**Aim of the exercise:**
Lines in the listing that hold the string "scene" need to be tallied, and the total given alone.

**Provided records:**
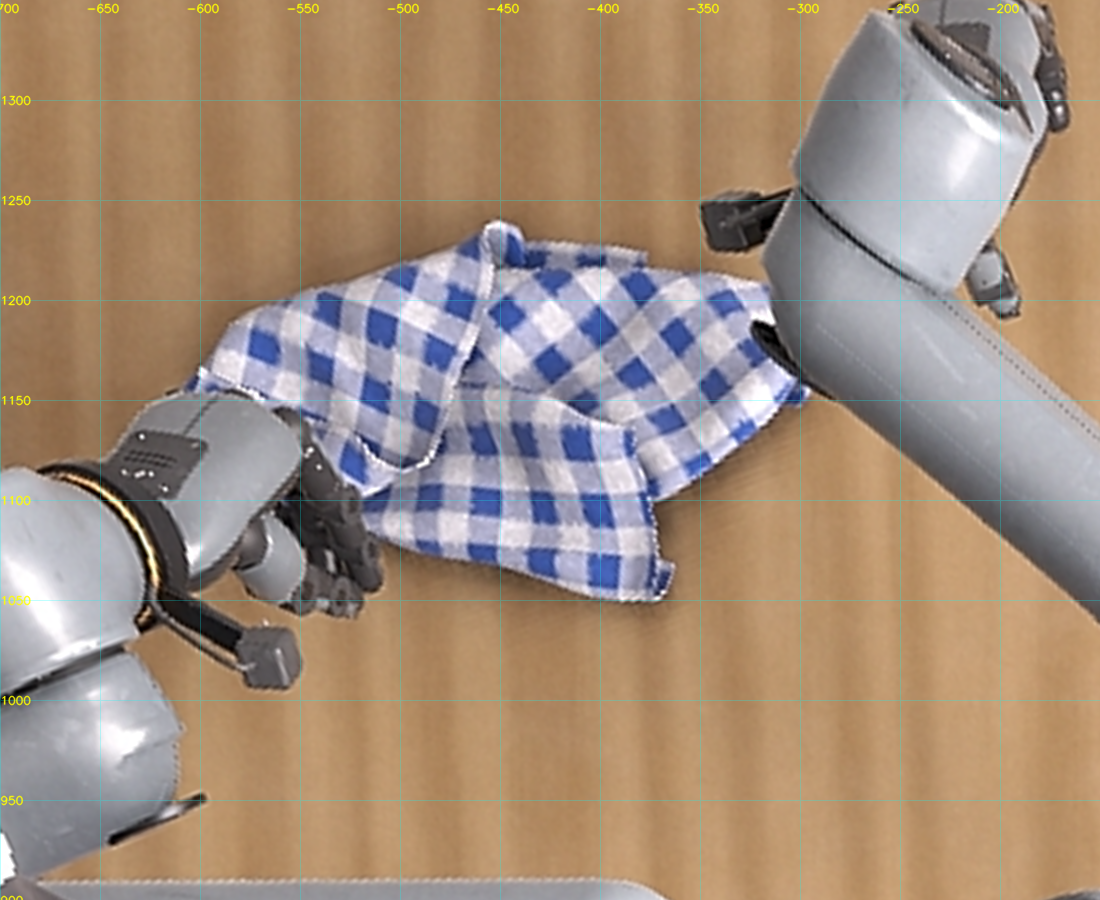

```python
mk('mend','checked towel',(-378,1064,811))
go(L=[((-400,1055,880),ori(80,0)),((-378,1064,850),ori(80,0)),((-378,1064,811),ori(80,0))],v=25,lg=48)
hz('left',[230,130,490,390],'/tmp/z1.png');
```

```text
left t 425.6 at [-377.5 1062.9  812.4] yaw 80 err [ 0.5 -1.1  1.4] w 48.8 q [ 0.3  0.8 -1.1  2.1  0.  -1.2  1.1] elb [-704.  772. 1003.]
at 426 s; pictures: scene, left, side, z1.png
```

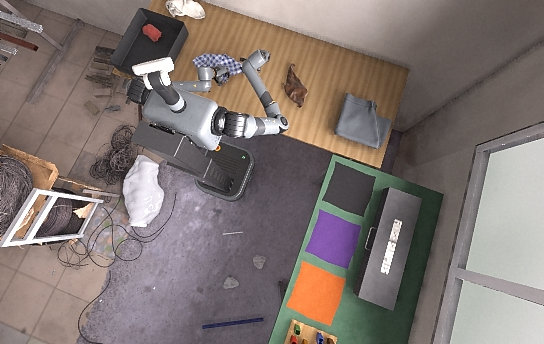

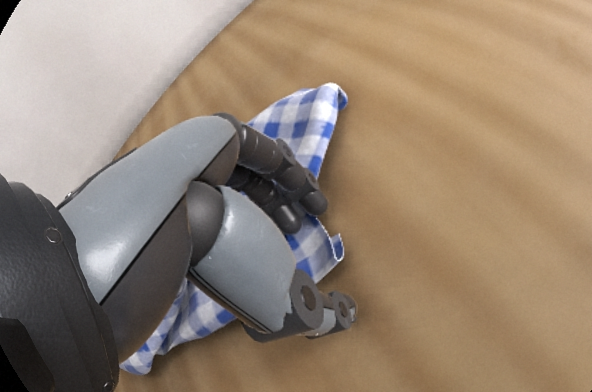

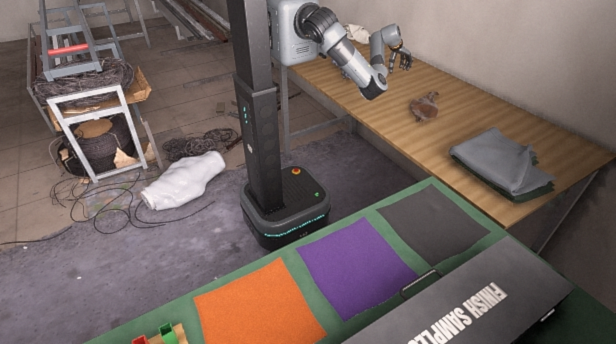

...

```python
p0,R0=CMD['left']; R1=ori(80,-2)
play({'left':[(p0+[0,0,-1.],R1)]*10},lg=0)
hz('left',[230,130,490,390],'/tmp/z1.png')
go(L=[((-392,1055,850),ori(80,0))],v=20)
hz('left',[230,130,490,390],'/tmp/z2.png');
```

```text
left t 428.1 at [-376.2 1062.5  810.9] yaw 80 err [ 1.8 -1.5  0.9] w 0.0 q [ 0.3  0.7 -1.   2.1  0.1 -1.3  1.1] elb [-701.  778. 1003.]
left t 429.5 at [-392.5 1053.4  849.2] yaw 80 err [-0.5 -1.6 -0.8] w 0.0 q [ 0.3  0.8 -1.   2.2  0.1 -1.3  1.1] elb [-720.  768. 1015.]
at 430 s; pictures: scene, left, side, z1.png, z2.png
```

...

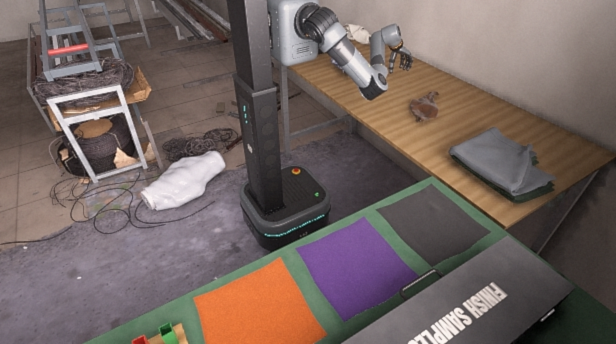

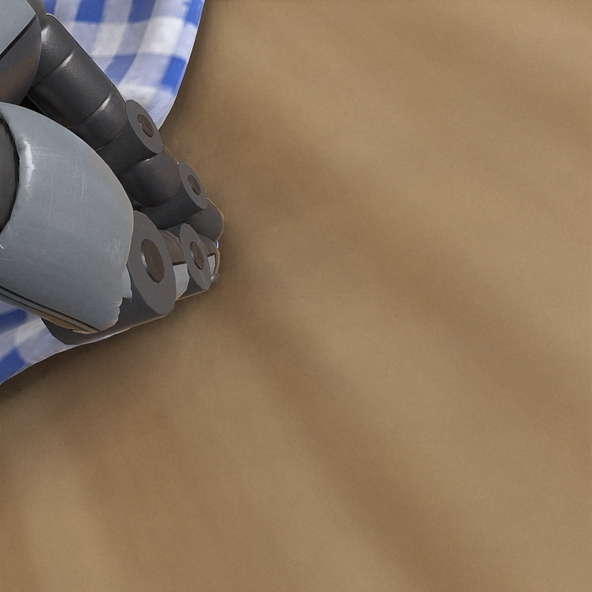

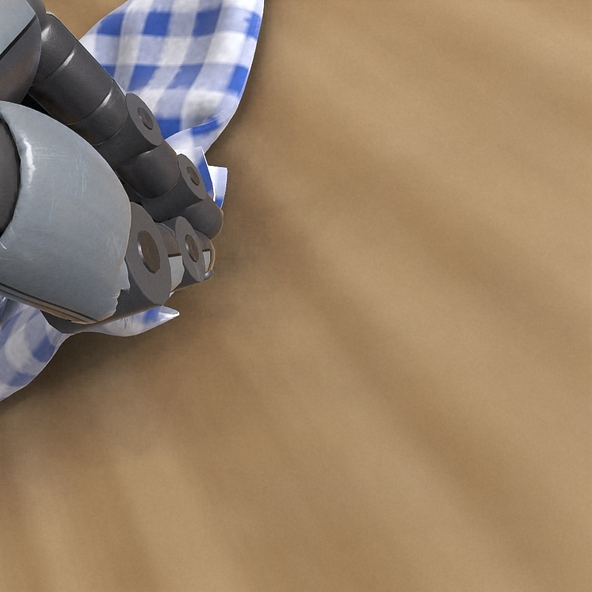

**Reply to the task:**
2